站在古城墙的肩上与您相遇
□唐丽妮
暮色,大江,斜雨。
往东门城楼一站,一首唐诗从心底流淌而出,您紧接着也就出现了,独坐一隅,凝望雨中江水。熟悉的面孔,刀刻出来的棱角,锁着眉,眼神似柳江河水,风过就皱,像大山褶子里的草房子。
是您。
您仿佛淌过了通天河,重回人间。
我猜想,您应是魂灵先至,坐在一棵老柳树上,像一只年老的燕,缓慢地转动着头颅四面环顾。高楼大厦,如水的车辆,数万株紫荆花像飞天的彩带飘在大街小巷,没有一处是您记忆里的风景了吧?听不到巫师的咒语了,也听不到女奴在半夜的啜泣了吧?看不到荒草和草房子,也看不到文身的男子用鸡骨和竹签祈求雨水降临了吧?但是,您看到一千多年前的柳江水还在,九曲十八弯,弯着弯着,就冲破了重重山峰围成的屏障,跨越西江,奔向出海口。江面上,二十座形态各异的大桥像筷子似的架在南北两岸,您新奇了,眼里闪出光。
您从您亲手栽种的老柳树上下来,也像一只年老的燕,无声无息地飘落到地上。看起来是那样的轻,地球上没有一杆秤能称出您的重量。但是,柳州的人知道怎么称啊!在城市最中心的位置,为您铸了像,盖了祠堂,建了公园。您的衣冠墓前,每逢清明,总有人捧着鲜花为您清扫。他们已经知道了,一千多年前,是您,用一千七百余块大砖砌了一口七丈四尺的深井,使得祖辈们认识到打井并不会“坏风水”。孩子们还知道了,在您开设的讲学堂里,在您的教导感化下,祖辈们的智慧逐渐开化,不但修习了礼仪和文化,还终于懂得,一个人不应该是另一个人的奴婢,每个人都是独立的自己。
说到孩子们,您笑了,眉锁打开。
您看着我,是不是觉得有点惊奇?一个应在家里把持家计的妇人,傍晚时分,竟然不是在家里挑水煮饭带孩子侍候丈夫,却站在雨里,在一座老城墙上,望着江水出神,喃喃自语。您担心我会自寻短见?担心我受了虐待?或者,怀疑我的丈夫因贫穷欠债而被逼当了奴隶?

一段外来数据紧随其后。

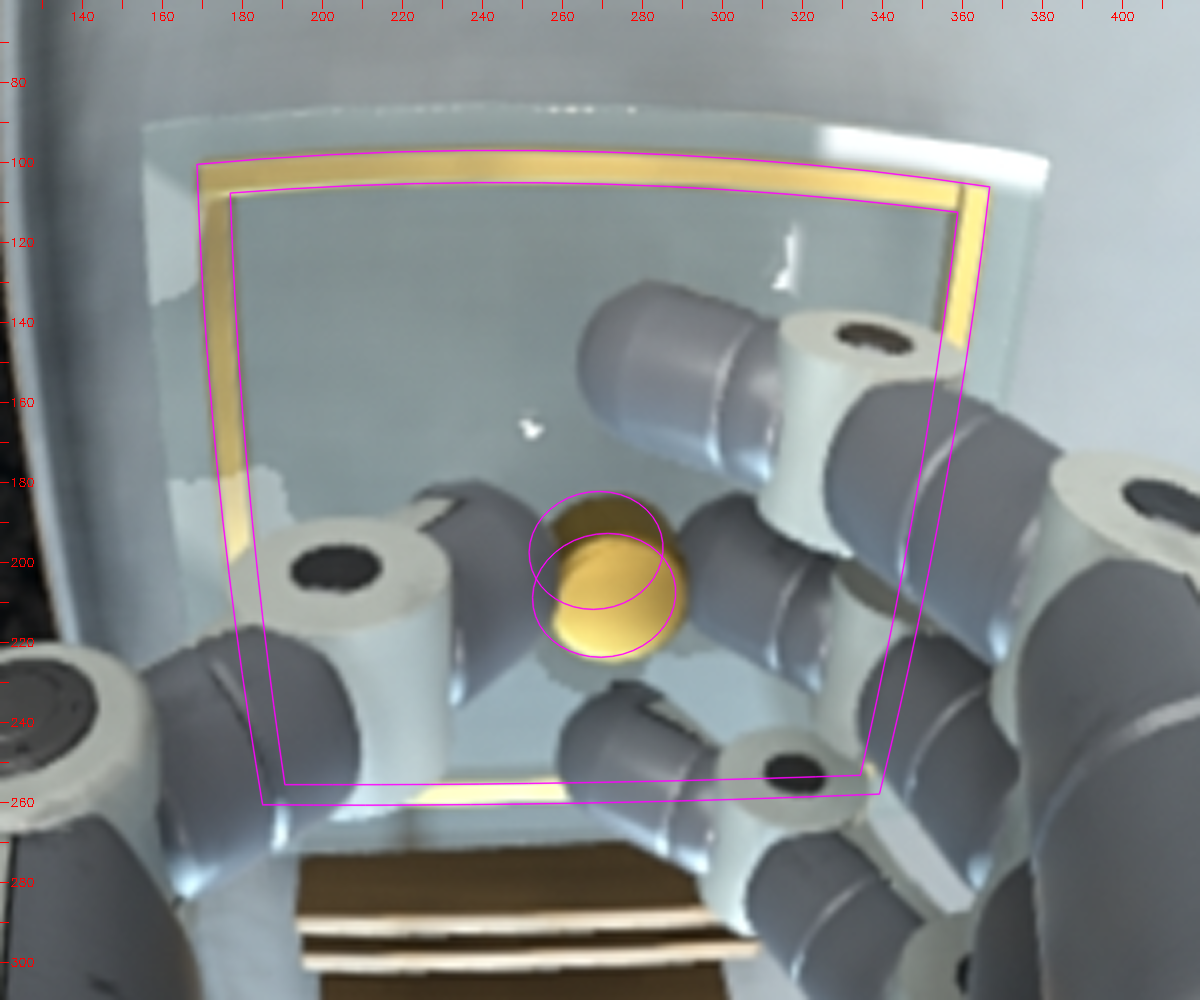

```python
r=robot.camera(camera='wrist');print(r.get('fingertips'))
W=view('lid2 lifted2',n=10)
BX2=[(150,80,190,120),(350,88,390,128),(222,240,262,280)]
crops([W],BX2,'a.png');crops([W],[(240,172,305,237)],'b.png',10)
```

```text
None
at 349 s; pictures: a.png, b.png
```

您看,文惠桥上那汽车摆成的长龙里,那么多如我一样的女子把握着方向盘,她们刚刚从各自的办公室下了班,驾着自家的车回家去;城墙门前、江滨公园,紫荆花下,那些平展展的石板空地上,即将迎来一群又一群饭后来跳广场舞的大妈;柳州女子的身影还会出现在江边,漫步或遛狗,在服装专卖店里挑选衣裙,在KTV里唱歌,在茶馆里喝茶。她们,不但在茶色的落地玻璃窗后端咖啡品红酒,等到夜露降落时,您还能看到昏暗的路边夜市摊上,柳州女子与柳州男子一样,嗍炒螺,撸串,饮酒,猜拳,掷色子,高声谈笑,打打闹闹,用毫不掩饰的词语句子表达豪爽直率的柳州性情,就像那一碗碗热辣辣的柳州螺蛳粉一个样。
我们是自由的。我们在家里,又不全在家里;我们在写字楼里,又不全在写字楼里;我们在车间里,又不全在车间里。有时候,我们会从各个门口走出来,约朋友,或者不约;逛街,或者不逛。此刻,我一个人,一把红伞,独立暮雨中,足下这明代城墙是我的,面前这一条江河也是我的。而我,此刻也只属于这青灰色的古城墙,属于这滔滔的江河水。我感觉有一个自己变得很轻很轻,她飞离了我的躯体,飘在空中与我对话,与神灵相遇。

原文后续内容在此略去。